Users of namedtuple: do you use the _source attribute?

Michele Simionato michele.simionato at gmail.com
Mon Jul 17 23:56:41 EDT 2017


Il giorno lunedì 17 luglio 2017 19:20:04 UTC+2, Steve D'Aprano ha scritto:
> collections.namedtuple generates a new class using exec, and records the source
> code for the class as a _source attribute.
> 
> Although it has a leading underscore, it is actually a public attribute.
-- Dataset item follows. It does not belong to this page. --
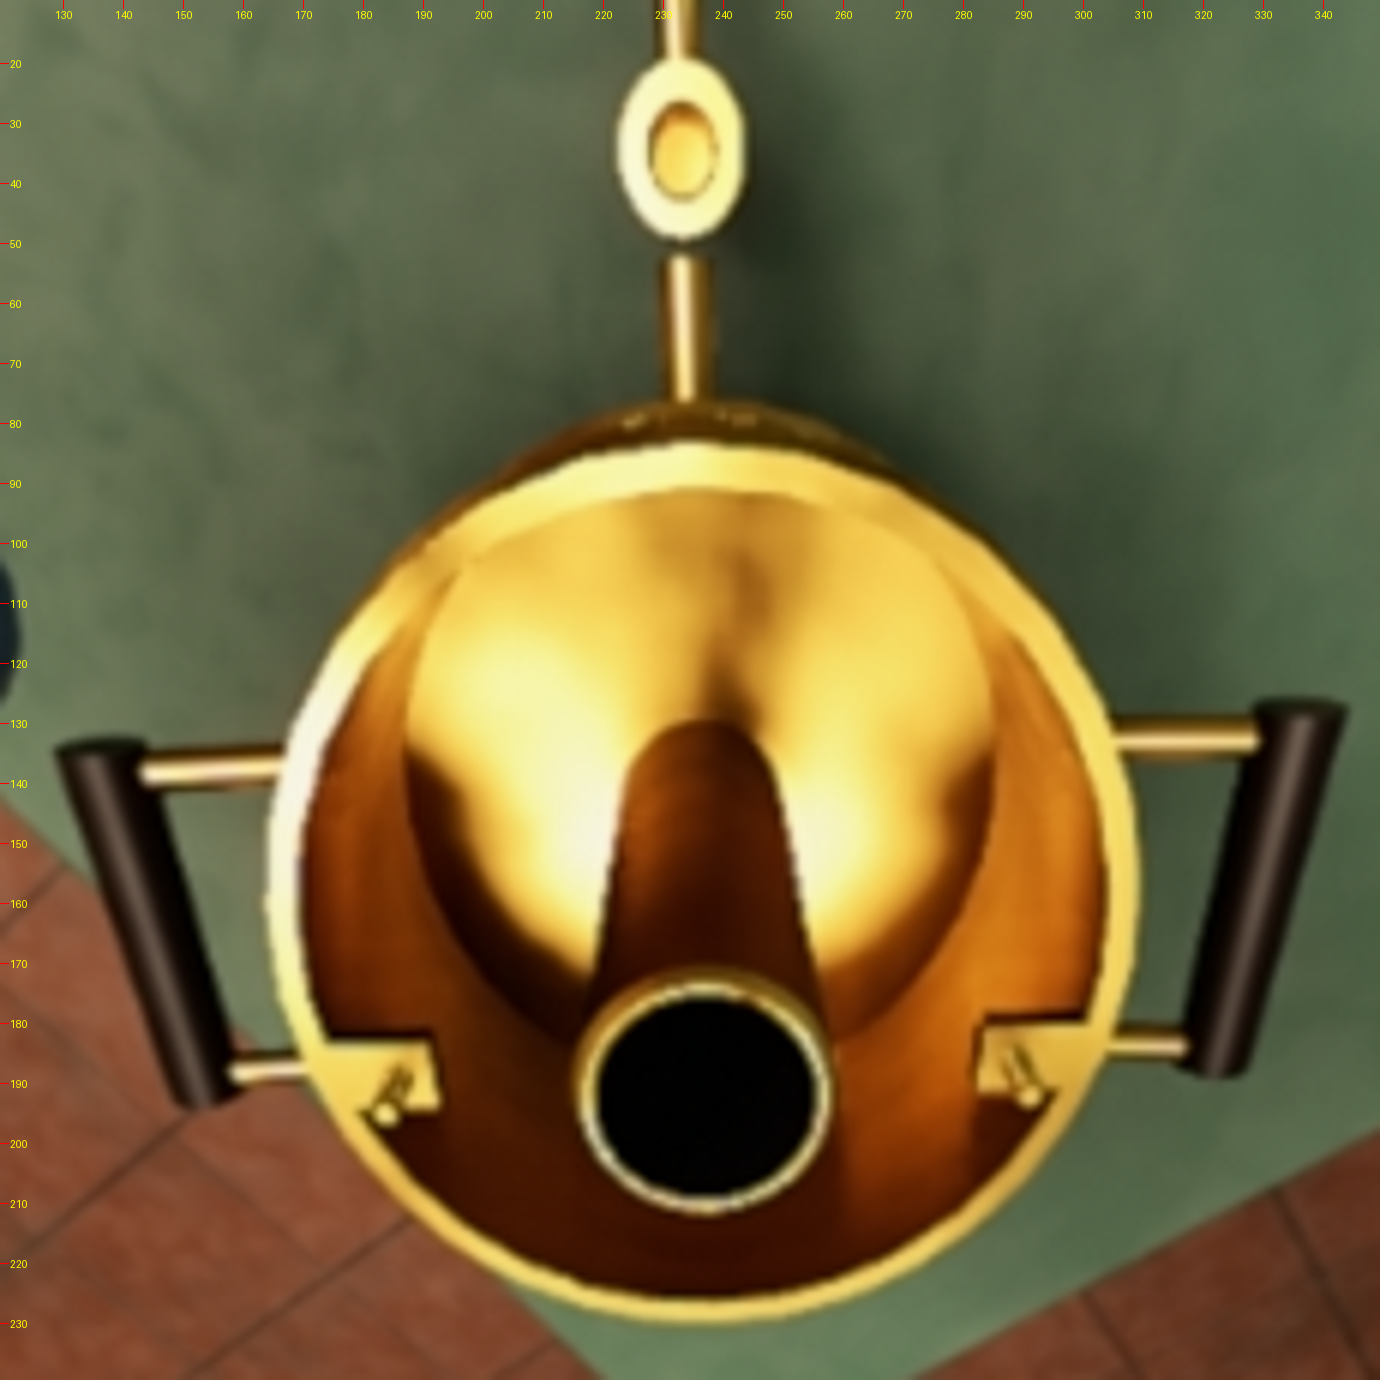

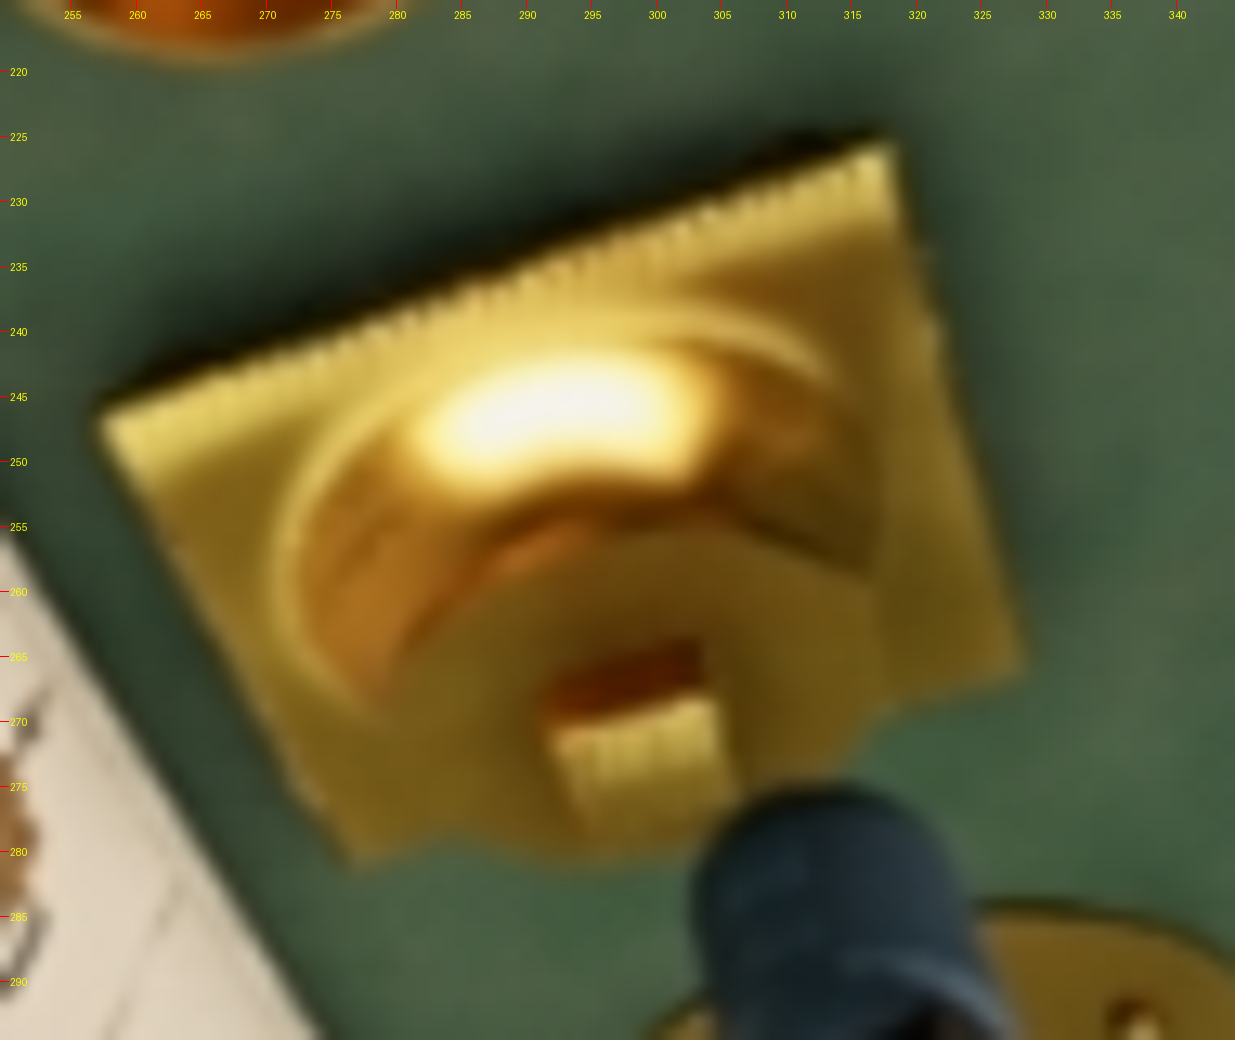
The
> leading underscore distinguishes it from a named field potentially
> called "source", e.g. namedtuple("klass", ['source', 'destination']).
> 
> 
> There is some discussion on Python-Dev about:
> 
> - changing the way the namedtuple class is generated which may
>   change the _source attribute
> 
> - or even dropping it altogether
> 
> in order to speed up namedtuple and reduce Python's startup time.
> 
> 
> Is there anyone here who uses the namedtuple _source attribute?
> 
> My own tests suggest that changing from the current implementation to one
> similar to this recipe here:
> 
> https://code.activestate.com/recipes/578918-yet-another-namedtuple/
> 
> which only uses exec to generate the __new__ method, not the entire class, has
> the potential to speed up namedtuple by a factor of four.
> 
> 
> 
> -- 
> Steve
> “Cheer up,” they said, “things could be worse.” So I cheered up, and sure
> enough, things got worse.

It is an attribute that looks handy for understanding how a namedtuple works, and can be used in debugging, but in practice I have never used it in production code. I use a a lot of namedtuple, and if we can get a factor 4 speedup I am pretty happy to lose _source.